Air traffic control is reputed as one of the five most stressful professions there is. Addressing the mental workload of controllers is therefore an important area of SESAR research and innovation and one that Gianluca di Flumeri and his colleagues have been investigating over the past 10 years. In 2018, Di Flumeri received the SESAR Young Scientist award for a ground-breaking method for evaluating controllers’ mental workload using brain activity measurements. In this article he explains his research trajectory so far and why researching the human factor in ATM is fundamental for the safety, efficiency and sustainability of aviation.
What is your background and how did you get involved in air traffic management research?

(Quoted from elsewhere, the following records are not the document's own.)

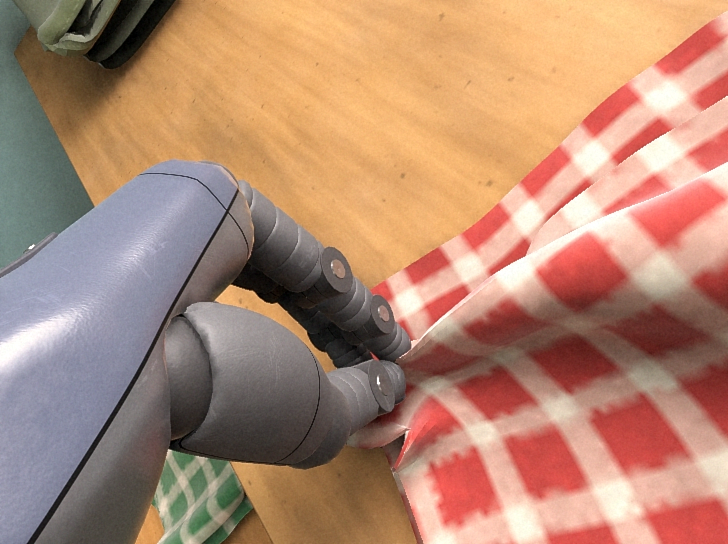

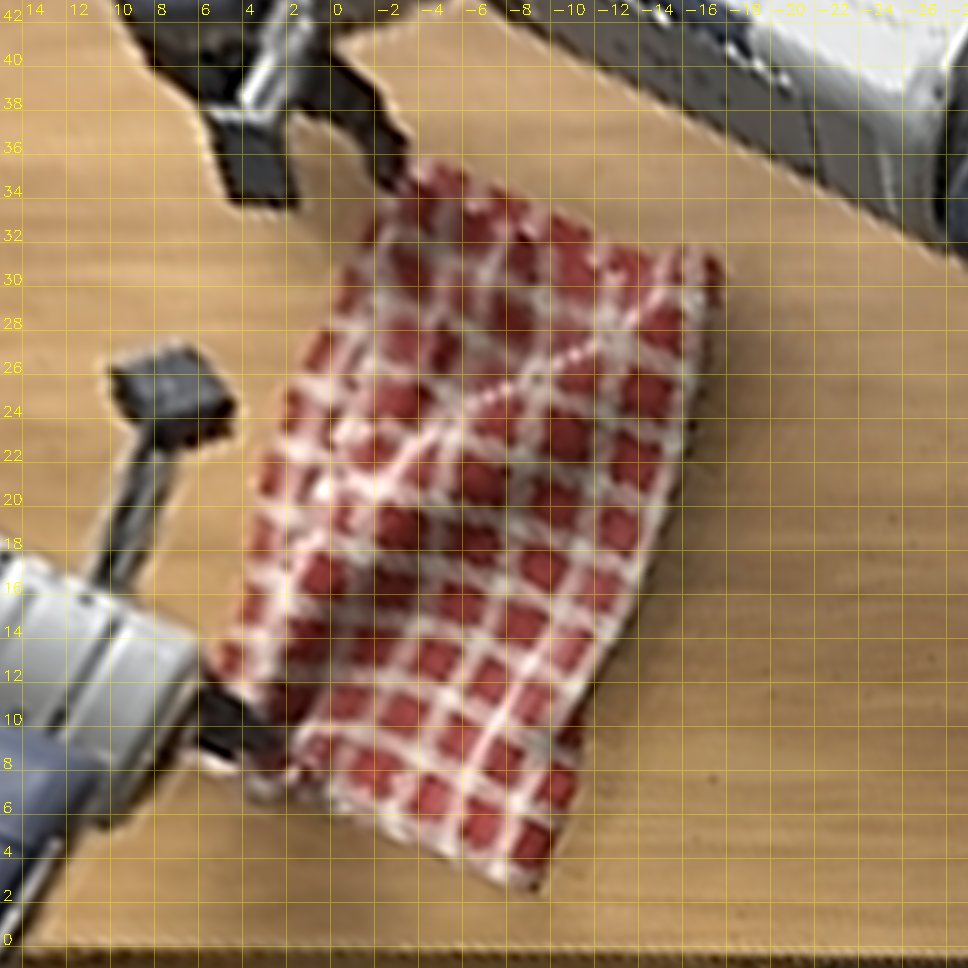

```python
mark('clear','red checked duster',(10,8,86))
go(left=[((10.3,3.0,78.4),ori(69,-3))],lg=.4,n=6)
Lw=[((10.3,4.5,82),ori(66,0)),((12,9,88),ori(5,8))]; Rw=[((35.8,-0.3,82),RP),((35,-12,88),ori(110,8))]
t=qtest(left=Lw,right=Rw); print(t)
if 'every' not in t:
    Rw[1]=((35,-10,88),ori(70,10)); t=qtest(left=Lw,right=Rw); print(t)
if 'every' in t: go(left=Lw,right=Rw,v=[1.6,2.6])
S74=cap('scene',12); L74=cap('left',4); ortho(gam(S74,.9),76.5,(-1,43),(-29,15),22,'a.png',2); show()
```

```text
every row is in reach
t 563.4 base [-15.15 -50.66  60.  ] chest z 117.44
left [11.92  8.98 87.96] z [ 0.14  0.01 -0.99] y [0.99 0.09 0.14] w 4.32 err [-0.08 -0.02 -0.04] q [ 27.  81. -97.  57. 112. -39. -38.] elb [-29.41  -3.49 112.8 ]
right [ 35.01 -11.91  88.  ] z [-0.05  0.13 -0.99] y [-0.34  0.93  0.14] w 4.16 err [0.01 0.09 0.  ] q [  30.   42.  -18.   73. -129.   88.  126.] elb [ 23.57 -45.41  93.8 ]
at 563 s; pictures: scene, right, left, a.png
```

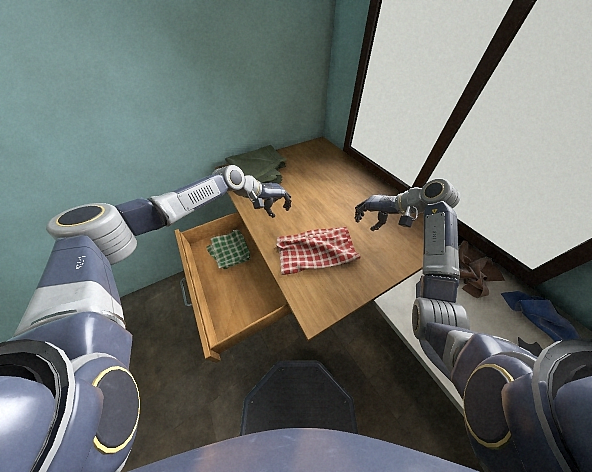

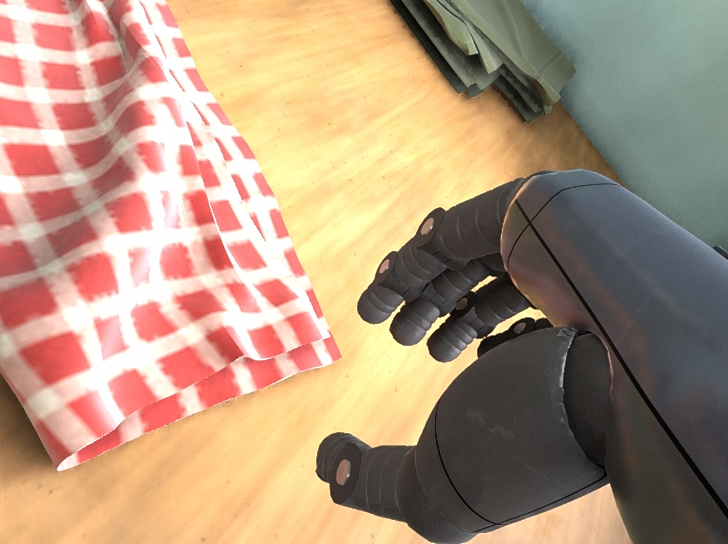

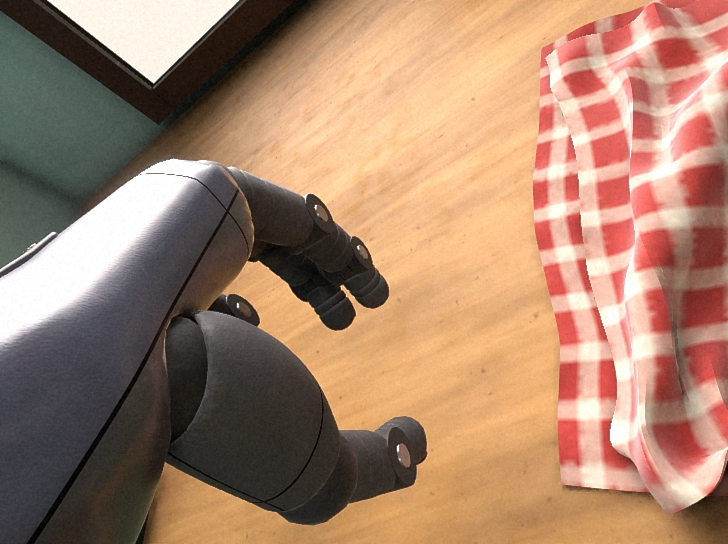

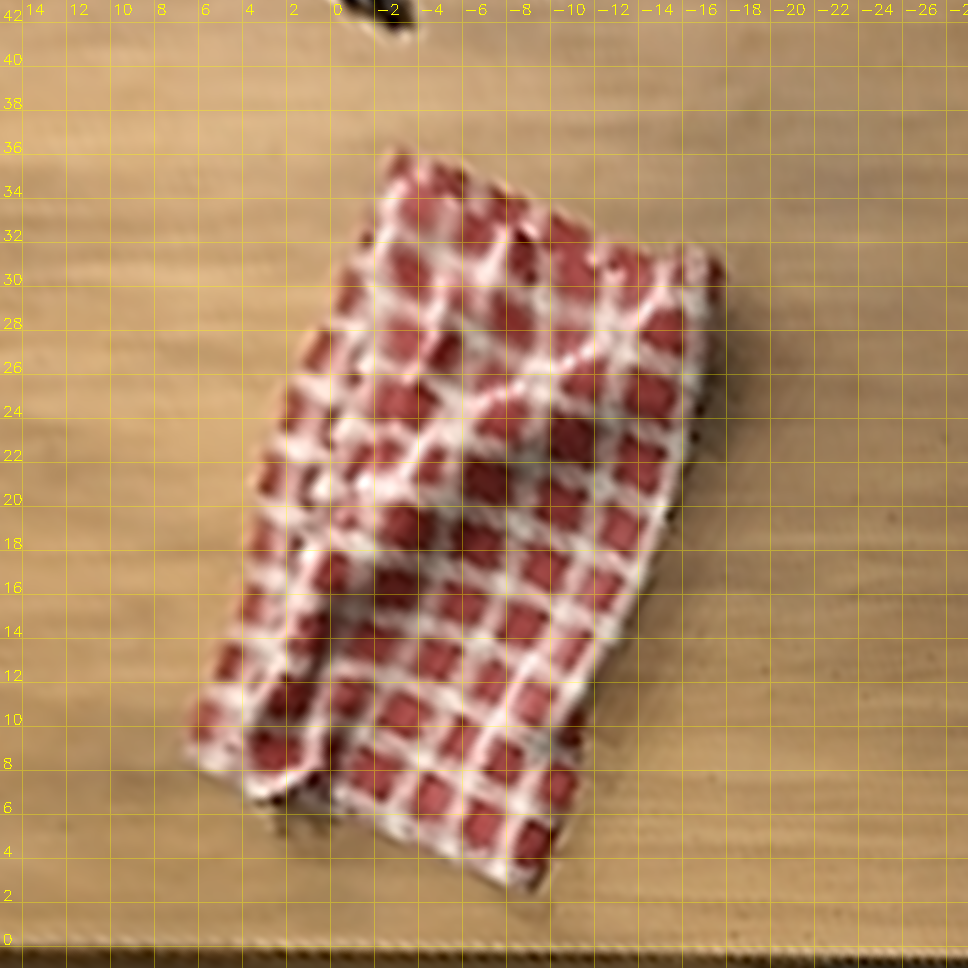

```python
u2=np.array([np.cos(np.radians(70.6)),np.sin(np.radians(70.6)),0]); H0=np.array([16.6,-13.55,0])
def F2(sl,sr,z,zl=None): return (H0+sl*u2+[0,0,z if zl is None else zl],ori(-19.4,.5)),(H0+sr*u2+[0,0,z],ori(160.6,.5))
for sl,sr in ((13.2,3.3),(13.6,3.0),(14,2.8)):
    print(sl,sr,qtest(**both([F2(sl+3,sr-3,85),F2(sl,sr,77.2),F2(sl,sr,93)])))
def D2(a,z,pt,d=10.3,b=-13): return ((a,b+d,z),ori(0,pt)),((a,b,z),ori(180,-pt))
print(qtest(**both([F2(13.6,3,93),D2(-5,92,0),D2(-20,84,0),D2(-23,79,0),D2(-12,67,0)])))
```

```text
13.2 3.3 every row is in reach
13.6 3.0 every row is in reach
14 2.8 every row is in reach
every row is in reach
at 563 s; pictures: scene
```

On the surface of it, my research and expertise seem far from the aerospace and air traffic management domains. I am a biomedical engineer by profession, having graduated from the Sapienza University of Rome, and now hold a PhD in biophysics.

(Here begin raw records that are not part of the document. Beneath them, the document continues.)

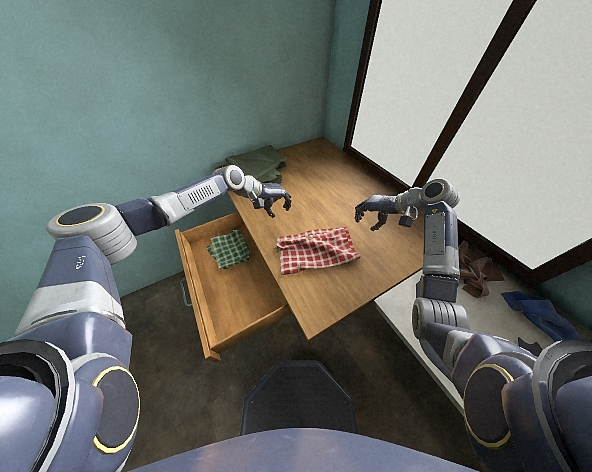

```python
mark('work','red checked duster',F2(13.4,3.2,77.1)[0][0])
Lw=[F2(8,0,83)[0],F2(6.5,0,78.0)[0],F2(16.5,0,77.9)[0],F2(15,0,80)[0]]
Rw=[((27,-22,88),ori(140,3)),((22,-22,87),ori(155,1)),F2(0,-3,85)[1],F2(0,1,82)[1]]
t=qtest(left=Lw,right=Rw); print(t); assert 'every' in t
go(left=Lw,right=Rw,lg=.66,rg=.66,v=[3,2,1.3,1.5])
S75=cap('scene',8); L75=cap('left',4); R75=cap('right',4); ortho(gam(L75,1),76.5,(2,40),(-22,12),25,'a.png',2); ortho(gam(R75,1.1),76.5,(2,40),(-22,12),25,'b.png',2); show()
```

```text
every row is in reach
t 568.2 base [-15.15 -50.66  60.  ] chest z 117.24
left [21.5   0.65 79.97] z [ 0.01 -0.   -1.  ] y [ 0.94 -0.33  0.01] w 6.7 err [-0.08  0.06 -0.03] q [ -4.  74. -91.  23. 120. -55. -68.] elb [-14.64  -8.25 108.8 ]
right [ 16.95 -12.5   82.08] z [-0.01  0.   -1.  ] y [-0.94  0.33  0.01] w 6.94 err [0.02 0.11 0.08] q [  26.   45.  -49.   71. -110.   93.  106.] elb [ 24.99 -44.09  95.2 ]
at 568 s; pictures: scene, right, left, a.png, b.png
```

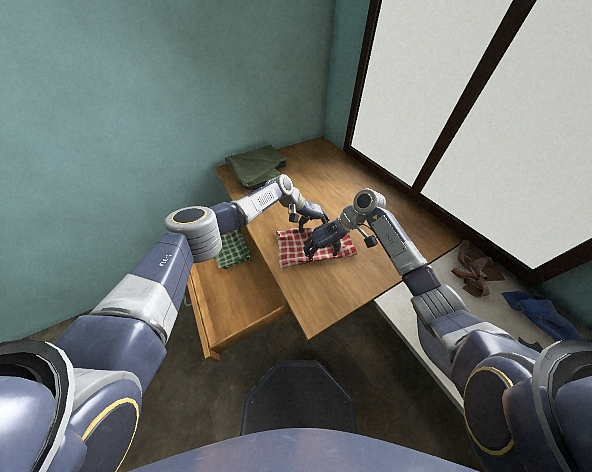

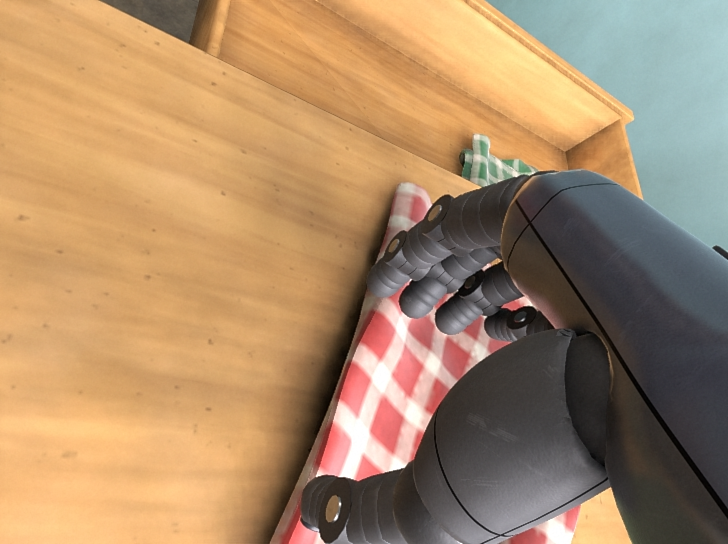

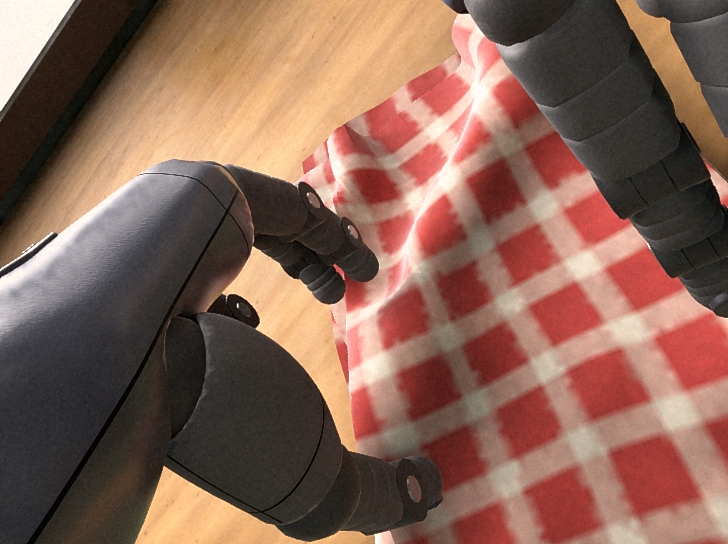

I suppose my transition towards ATM came with my master’s thesis, which I conducted at the Industrial Neuroscience Labs, led by Professor Fabio Babiloni at Sapienza University. There my research was focused on investigating human mental states, such as mental workload, stress, attention, by analysing neurophysiological signals related to brain activity and other body reactions. In particular, our vision consisted (and still consists) in applying such a neuroscientific methodology outside the research laboratories, in all those operational situations where predicting a user’s mental status and his/her performance could have a positive impact.

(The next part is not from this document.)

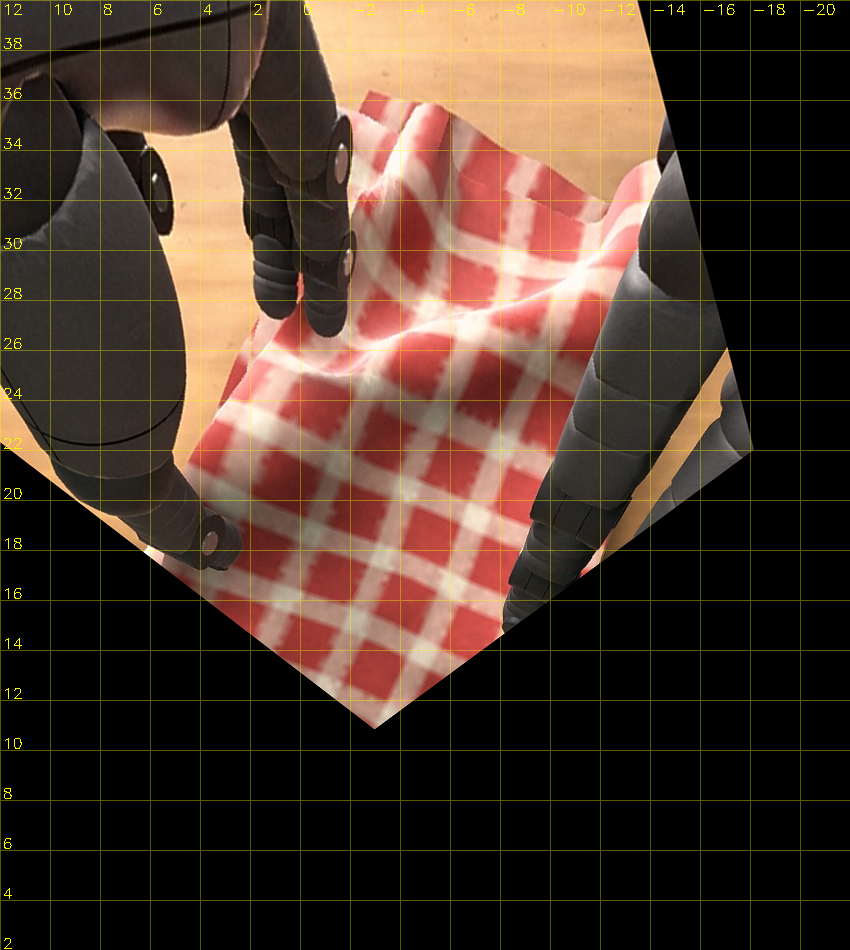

When starting my PhD career (in 2014), Professor Babiloni’s team was involved at that time in a SESAR exploratory research called “NINA - Neurometrics Indicators for ATM”. The project focused on neurometrics, which measured the neurophysiological signals of air traffic controllers’ brains in order to analyse controller mental workload and cognitive training. I was immediately drawn to this intriguing topic, which has become the focus of my research ever since!
Why do you feel researching ATM is so important to European society and economy?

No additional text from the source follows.